The company experienced very strong initial sales across all of its retail banners and countries upon reopening, some of which was due to pent-up consumer demand. Following the early wave of stronger than anticipated demand, the company’s traffic and sales moderated as it moved through the second quarter and into the third quarter. The company believes that this was due to a number of COVID-19-related factors, including the impact on consumer behavior and demand, and lighter inventories in its stores than it planned. The company was not able to optimize the inventory flow back to its stores, particularly in Canada, due to supply chain and logistics challenges at both the company and at some of its third-party affiliates as businesses ramped back up. The company has put strategies in place to mitigate some of these inventory delays.

Financial Update
The company ended the second quarter in a strong liquidity position with $6.6 billion of cash.

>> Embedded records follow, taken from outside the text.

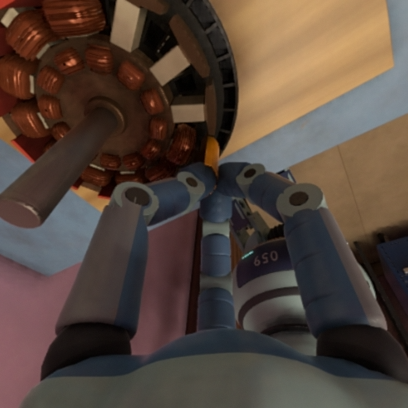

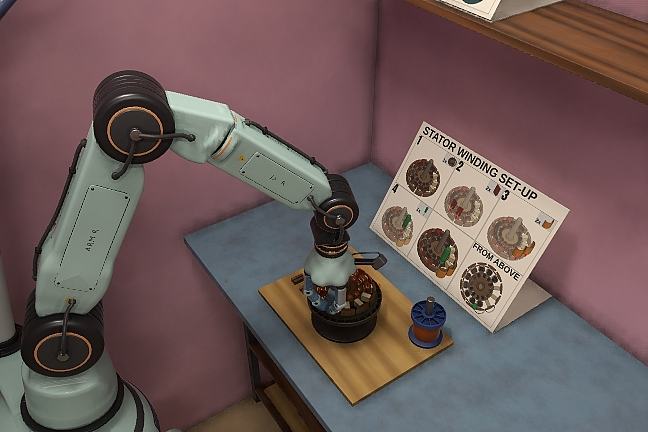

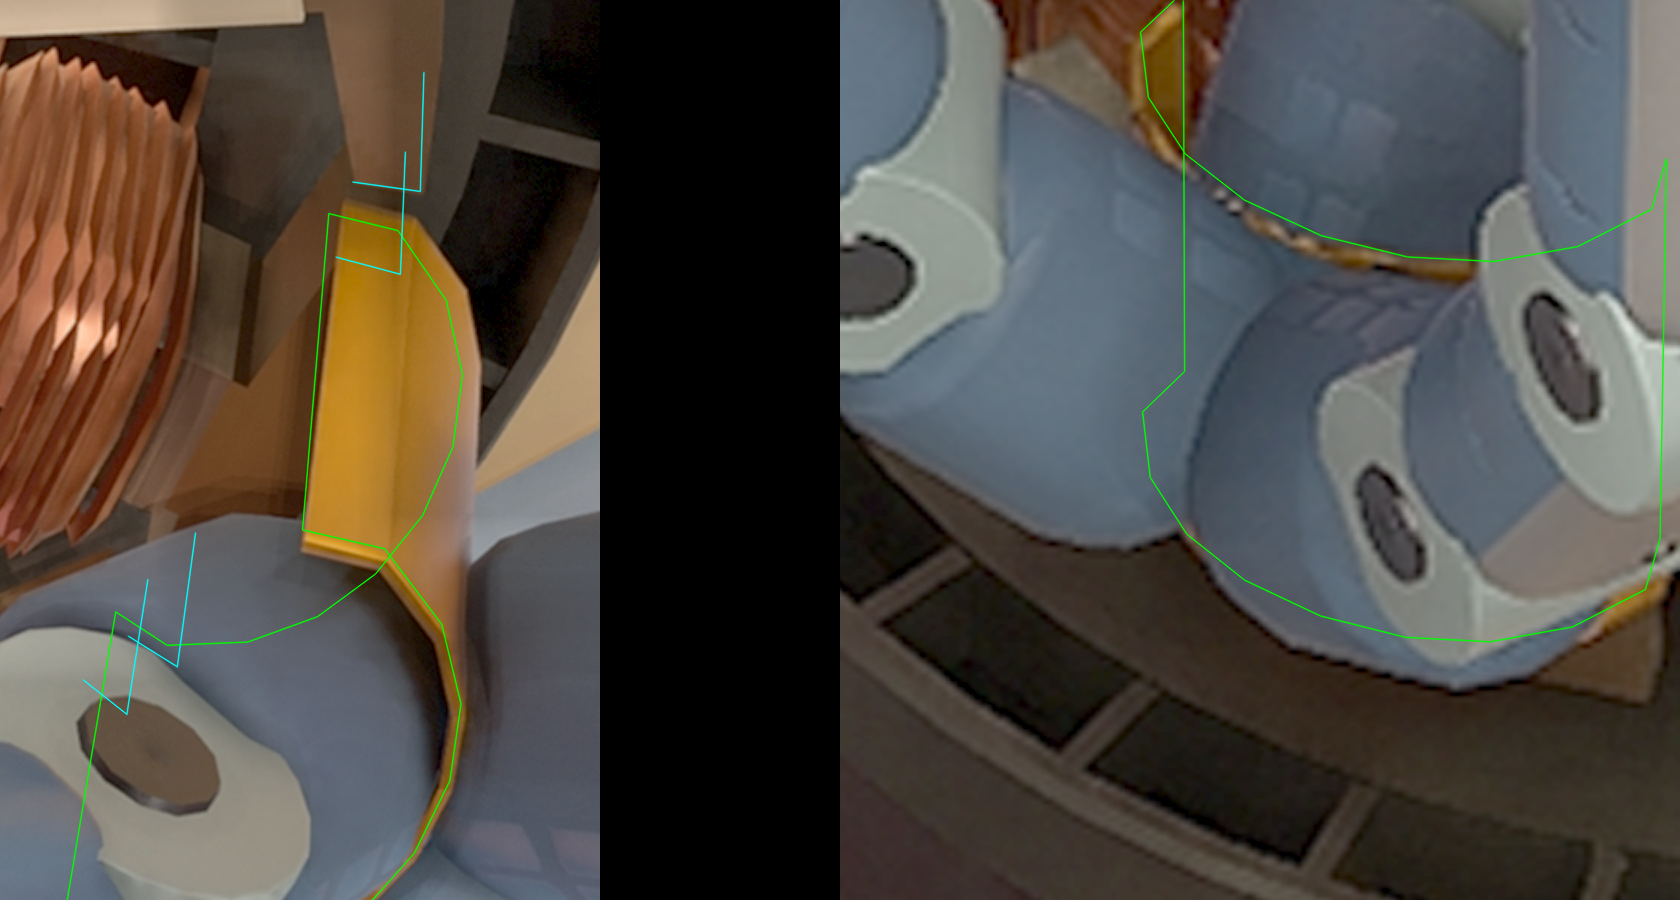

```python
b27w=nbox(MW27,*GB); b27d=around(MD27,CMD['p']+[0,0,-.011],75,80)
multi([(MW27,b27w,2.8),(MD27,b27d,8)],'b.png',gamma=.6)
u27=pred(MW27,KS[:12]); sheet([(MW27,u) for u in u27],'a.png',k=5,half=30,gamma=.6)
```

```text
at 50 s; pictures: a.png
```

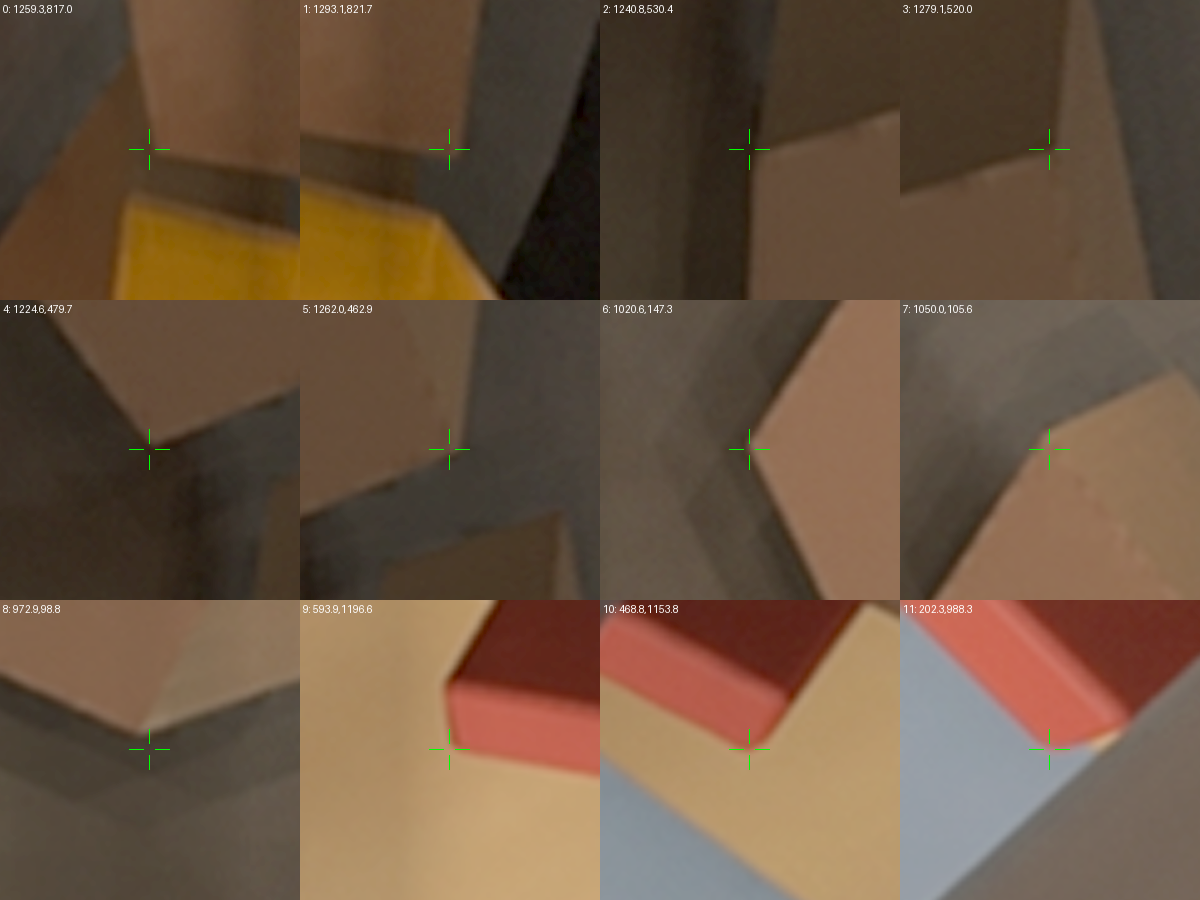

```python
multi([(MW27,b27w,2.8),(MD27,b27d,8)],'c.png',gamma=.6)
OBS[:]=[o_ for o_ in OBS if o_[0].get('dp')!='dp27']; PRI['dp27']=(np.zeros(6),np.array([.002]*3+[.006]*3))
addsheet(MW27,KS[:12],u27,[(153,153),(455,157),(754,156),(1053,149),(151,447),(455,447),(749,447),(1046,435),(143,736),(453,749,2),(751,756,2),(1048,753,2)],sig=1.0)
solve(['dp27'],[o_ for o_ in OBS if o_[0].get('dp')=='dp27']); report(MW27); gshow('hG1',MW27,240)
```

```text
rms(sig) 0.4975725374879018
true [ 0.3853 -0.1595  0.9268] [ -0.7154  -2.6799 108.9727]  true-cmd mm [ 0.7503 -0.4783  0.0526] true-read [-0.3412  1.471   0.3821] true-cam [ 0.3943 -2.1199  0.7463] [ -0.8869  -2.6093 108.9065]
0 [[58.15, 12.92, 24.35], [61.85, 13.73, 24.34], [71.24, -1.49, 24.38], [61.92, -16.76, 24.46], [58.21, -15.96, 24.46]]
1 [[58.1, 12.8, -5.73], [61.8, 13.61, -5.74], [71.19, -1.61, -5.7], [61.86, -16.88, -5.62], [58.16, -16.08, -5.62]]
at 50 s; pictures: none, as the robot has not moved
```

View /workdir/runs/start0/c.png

During the second quarter, the company generated $3.4 billion of operating cash flow and paid off the $1.0 billion it drew down from its revolving credit facilities in March 2020. At the beginning of the third quarter, the company also increased its borrowing capacity under revolving credit facilities with a new $500 million facility, making a total of $1.5 billion available to the company. The company is in a strong financial position and will continue to be prudent with its expenses, capital spending, and shareholder distributions due to the current environment. The company does not expect to declare a dividend in the third quarter of Fiscal 2021 and has suspended its share buyback program.

Q2 FY21 Inventory
Total inventories as of August 1, 2020, were $3.7 billion, compared with $5.1 billion at the end of the second quarter last year. The year-over-year decline in balance sheet inventory was due to a combination of factors. These included lower planned store inventory levels in the second quarter primarily to promote social distancing for employees and customers, stronger than expected sales as stores reopened, and supply chain and logistics challenges at the company and some of its third-party affiliates as operations ramped up. Overall product availability in the marketplace remains excellent. The company is currently committed to inventory that is in-line with its sales plans and has significantly increased its buying since the middle of July to support inventory flow. Further, the company is flexing its buying towards the categories that have had the strongest demand upon reopening.

Outlook
For the third quarter, the company is planning overall open-only comp-store sales to decrease in the range of 10 percent to 20 percent. This is in-line with the sales trends it has seen since the middle of July and through August month-to-date. The company’s wide sales plan range reflects the uncertainty of the current environment and the difficulty in forecasting the impact of COVID-19 on consumer behavior, demand and traffic, in addition to the anticipated slower back-to-school selling season. Due to this uncertainty, the company does not believe it is currently able to provide meaningful further guidance and is not providing a financial outlook for Fiscal 2021 at this time.